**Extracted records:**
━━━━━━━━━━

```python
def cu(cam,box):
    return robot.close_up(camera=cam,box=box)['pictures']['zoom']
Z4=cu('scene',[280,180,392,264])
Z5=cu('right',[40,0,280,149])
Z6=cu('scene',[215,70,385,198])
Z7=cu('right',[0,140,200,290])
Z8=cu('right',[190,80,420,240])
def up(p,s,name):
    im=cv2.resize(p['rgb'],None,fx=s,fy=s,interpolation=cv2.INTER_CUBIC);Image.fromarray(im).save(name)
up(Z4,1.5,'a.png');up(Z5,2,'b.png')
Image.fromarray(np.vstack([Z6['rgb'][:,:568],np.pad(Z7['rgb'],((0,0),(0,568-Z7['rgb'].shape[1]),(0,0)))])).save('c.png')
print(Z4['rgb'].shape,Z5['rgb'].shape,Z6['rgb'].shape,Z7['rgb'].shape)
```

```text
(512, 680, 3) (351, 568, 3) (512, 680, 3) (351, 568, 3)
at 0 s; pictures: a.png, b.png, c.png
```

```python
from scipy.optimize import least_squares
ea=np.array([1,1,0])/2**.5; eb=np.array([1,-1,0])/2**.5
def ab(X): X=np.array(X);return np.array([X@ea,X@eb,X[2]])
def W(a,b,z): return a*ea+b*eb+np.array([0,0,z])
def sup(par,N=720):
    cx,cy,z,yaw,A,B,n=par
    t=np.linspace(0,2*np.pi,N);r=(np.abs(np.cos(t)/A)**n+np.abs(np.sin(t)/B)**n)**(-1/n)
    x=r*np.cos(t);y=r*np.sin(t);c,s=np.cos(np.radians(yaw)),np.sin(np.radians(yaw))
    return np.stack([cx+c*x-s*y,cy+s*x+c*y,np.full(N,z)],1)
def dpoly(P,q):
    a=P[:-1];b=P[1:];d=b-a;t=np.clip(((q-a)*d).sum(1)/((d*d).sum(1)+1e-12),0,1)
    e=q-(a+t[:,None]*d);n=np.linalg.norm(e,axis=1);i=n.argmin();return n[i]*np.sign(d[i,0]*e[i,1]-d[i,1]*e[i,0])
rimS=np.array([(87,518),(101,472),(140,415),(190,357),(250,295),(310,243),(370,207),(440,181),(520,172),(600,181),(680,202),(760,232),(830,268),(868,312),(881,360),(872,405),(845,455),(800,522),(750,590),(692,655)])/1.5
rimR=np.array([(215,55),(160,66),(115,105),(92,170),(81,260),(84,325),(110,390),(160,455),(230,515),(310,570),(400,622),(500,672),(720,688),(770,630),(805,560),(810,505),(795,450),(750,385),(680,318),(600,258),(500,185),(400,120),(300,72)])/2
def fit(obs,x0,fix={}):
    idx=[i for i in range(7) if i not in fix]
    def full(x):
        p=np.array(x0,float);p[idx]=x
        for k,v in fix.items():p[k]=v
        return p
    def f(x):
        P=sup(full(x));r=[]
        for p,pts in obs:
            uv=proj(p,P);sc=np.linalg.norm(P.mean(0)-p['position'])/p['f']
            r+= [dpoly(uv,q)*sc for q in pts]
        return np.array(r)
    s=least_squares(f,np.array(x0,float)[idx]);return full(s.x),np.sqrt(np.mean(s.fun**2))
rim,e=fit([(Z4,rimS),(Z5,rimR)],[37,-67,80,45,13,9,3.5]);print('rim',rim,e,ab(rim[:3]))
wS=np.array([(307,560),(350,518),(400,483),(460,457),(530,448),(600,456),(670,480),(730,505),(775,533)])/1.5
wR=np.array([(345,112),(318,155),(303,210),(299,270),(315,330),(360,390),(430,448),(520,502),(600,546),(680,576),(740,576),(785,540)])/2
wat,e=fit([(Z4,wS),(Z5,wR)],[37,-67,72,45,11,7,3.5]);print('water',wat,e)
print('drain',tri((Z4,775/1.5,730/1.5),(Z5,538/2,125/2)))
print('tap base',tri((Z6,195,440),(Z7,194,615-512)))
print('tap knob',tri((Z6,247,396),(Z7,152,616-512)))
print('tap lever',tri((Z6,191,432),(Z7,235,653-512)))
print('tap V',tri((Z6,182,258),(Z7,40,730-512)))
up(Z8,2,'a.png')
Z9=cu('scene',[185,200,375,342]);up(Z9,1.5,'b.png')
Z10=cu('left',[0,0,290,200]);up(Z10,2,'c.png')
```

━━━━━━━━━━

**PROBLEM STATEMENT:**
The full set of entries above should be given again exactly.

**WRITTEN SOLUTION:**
```python
def cu(cam,box):
    return robot.close_up(camera=cam,box=box)['pictures']['zoom']
Z4=cu('scene',[280,180,392,264])
Z5=cu('right',[40,0,280,149])
Z6=cu('scene',[215,70,385,198])
Z7=cu('right',[0,140,200,290])
Z8=cu('right',[190,80,420,240])
def up(p,s,name):
    im=cv2.resize(p['rgb'],None,fx=s,fy=s,interpolation=cv2.INTER_CUBIC);Image.fromarray(im).save(name)
up(Z4,1.5,'a.png');up(Z5,2,'b.png')
Image.fromarray(np.vstack([Z6['rgb'][:,:568],np.pad(Z7['rgb'],((0,0),(0,568-Z7['rgb'].shape[1]),(0,0)))])).save('c.png')
print(Z4['rgb'].shape,Z5['rgb'].shape,Z6['rgb'].shape,Z7['rgb'].shape)
```

```text
(512, 680, 3) (351, 568, 3) (512, 680, 3) (351, 568, 3)
at 0 s; pictures: a.png, b.png, c.png
```

```python
from scipy.optimize import least_squares
ea=np.array([1,1,0])/2**.5; eb=np.array([1,-1,0])/2**.5
def ab(X): X=np.array(X);return np.array([X@ea,X@eb,X[2]])
def W(a,b,z): return a*ea+b*eb+np.array([0,0,z])
def sup(par,N=720):
    cx,cy,z,yaw,A,B,n=par
    t=np.linspace(0,2*np.pi,N);r=(np.abs(np.cos(t)/A)**n+np.abs(np.sin(t)/B)**n)**(-1/n)
    x=r*np.cos(t);y=r*np.sin(t);c,s=np.cos(np.radians(yaw)),np.sin(np.radians(yaw))
    return np.stack([cx+c*x-s*y,cy+s*x+c*y,np.full(N,z)],1)
def dpoly(P,q):
    a=P[:-1];b=P[1:];d=b-a;t=np.clip(((q-a)*d).sum(1)/((d*d).sum(1)+1e-12),0,1)
    e=q-(a+t[:,None]*d);n=np.linalg.norm(e,axis=1);i=n.argmin();return n[i]*np.sign(d[i,0]*e[i,1]-d[i,1]*e[i,0])
rimS=np.array([(87,518),(101,472),(140,415),(190,357),(250,295),(310,243),(370,207),(440,181),(520,172),(600,181),(680,202),(760,232),(830,268),(868,312),(881,360),(872,405),(845,455),(800,522),(750,590),(692,655)])/1.5
rimR=np.array([(215,55),(160,66),(115,105),(92,170),(81,260),(84,325),(110,390),(160,455),(230,515),(310,570),(400,622),(500,672),(720,688),(770,630),(805,560),(810,505),(795,450),(750,385),(680,318),(600,258),(500,185),(400,120),(300,72)])/2
def fit(obs,x0,fix={}):
    idx=[i for i in range(7) if i not in fix]
    def full(x):
        p=np.array(x0,float);p[idx]=x
        for k,v in fix.items():p[k]=v
        return p
    def f(x):
        P=sup(full(x));r=[]
        for p,pts in obs:
            uv=proj(p,P);sc=np.linalg.norm(P.mean(0)-p['position'])/p['f']
            r+= [dpoly(uv,q)*sc for q in pts]
        return np.array(r)
    s=least_squares(f,np.array(x0,float)[idx]);return full(s.x),np.sqrt(np.mean(s.fun**2))
rim,e=fit([(Z4,rimS),(Z5,rimR)],[37,-67,80,45,13,9,3.5]);print('rim',rim,e,ab(rim[:3]))
wS=np.array([(307,560),(350,518),(400,483),(460,457),(530,448),(600,456),(670,480),(730,505),(775,533)])/1.5
wR=np.array([(345,112),(318,155),(303,210),(299,270),(315,330),(360,390),(430,448),(520,502),(600,546),(680,576),(740,576),(785,540)])/2
wat,e=fit([(Z4,wS),(Z5,wR)],[37,-67,72,45,11,7,3.5]);print('water',wat,e)
print('drain',tri((Z4,775/1.5,730/1.5),(Z5,538/2,125/2)))
print('tap base',tri((Z6,195,440),(Z7,194,615-512)))
print('tap knob',tri((Z6,247,396),(Z7,152,616-512)))
print('tap lever',tri((Z6,191,432),(Z7,235,653-512)))
print('tap V',tri((Z6,182,258),(Z7,40,730-512)))
up(Z8,2,'a.png')
Z9=cu('scene',[185,200,375,342]);up(Z9,1.5,'b.png')
Z10=cu('left',[0,0,290,200]);up(Z10,2,'c.png')
```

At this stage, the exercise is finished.